General Responsibilities and Authority of Trustees
Prudent Man Rule:
Functions—preservation and productivity of trust res
A trustee acts in a fiduciary capacity (similar to an executor or administrator of an estate) with respect to specific property. The primary responsibilities of a trustee include preserving the trust res and making the trust property productive.
Preservation of the trust res involves identifying and segregating the property and safeguarding it while performing the trustee’s other functions during the course of the administration. Productivity is an on-going duty to make the trust property productive. Generally, a trustee has a broader investment responsibility than an executor or administrator because the trustee can invest and manage the trust funds to produce income for the current beneficiaries.

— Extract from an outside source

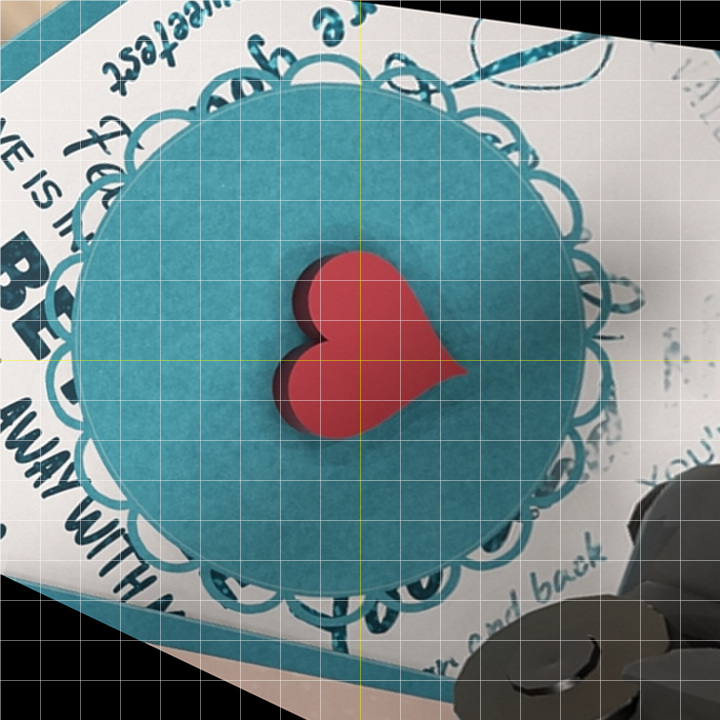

Since the trustee is acting in the beneficiaries’ best interests, the duties of preservation and productivity require the trustee to be impartial in his or her dealings, which requires the trustee to balance the terms, purposes and priorities of the particular trust in light of each beneficiary’s interest. In this balancing act, the trustee must struggle with the dual responsibility of preserving the trust corpus while producing adequate returns for the trust assets.
Trust terms and sources of trustee’s powers
As previously stated, the trust agreement is the main source of the trustee’s power and guideline for the trustee’s conduct. As such, the trustee must have a thorough understanding of its content in order to adhere to those dictates while administering the trust.
Another source of the trust terms and the trustee’s power is the law of the state where the trust is located. States often have statutes or judicial precedents that expressly confer certain requirements on the trustee.
Standards of fiduciary conduct
A trustee’s duties are owed exclusively to the beneficiaries of the trust. These duties are enforceable by the beneficiaries and violations of the trust’s terms may lead to the trustee being removed or surcharged for mismanagement of the trust’s assets. The basic standards of fiduciary conduct include:
- Duty to obey trust terms;
- Prudence—standards of care, skill and caution;
- Duty of loyalty; and
- Duty of impartiality.
In addition, if a transaction concerns the interests of the beneficiary, the trustee must disclose to the beneficiary all relevant facts, including the legal rights of the beneficiary.